9.      Martin Luther King, Jr. (1929-1968). As a Civil Rights leader in the 1950s and 1960s, King worked for desegregation of public accommodations and voter education and registration of African Americans. As a Baptist, he served as pastor of two influential Baptist churches, was the first African American minister to address a meeting of the American Baptist Convention, was active in the Northern Baptist Convention, and assisted in 1961 in the founding of the Progressive National Baptist Convention.

10.  Billy Graham (1918- ). During the 1940s, Graham began his long career as an evangelist, preaching on the radio, touring the country, and conducting crusades. In 1950, he founded the Billy Graham Evangelistic Association with a team of evangelists and musicians. Graham never emphasized his denominational affiliation, but he holds membership in a Baptist church and has been a frequent speaker at Baptist convention meetings and the Baptist World Alliance. His passion for evangelism and his preaching style have influenced numerous Baptists around the world.

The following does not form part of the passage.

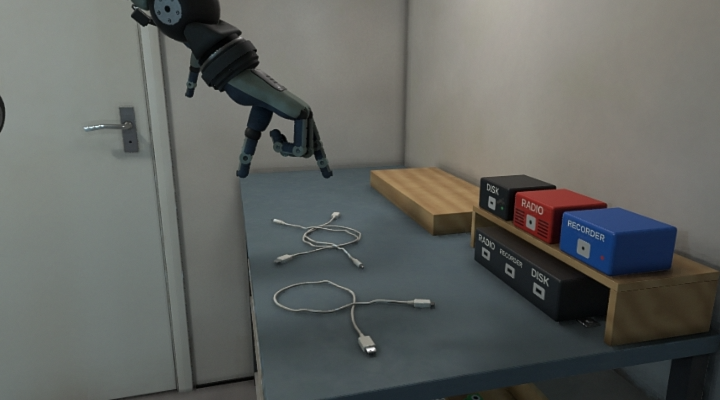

My top-ten list will surely change many times, because in Baptist life, thousands of men and women have served as people of influence. They have spread the gospel message, provided denominational and church leadership, influenced theology and missions, and been true servants of the Kingdom of God. I am grateful for their lives and their work.

Pamela R. Durso is associate director of the Baptist History and Heritage Society in Brentwood, Tennessee.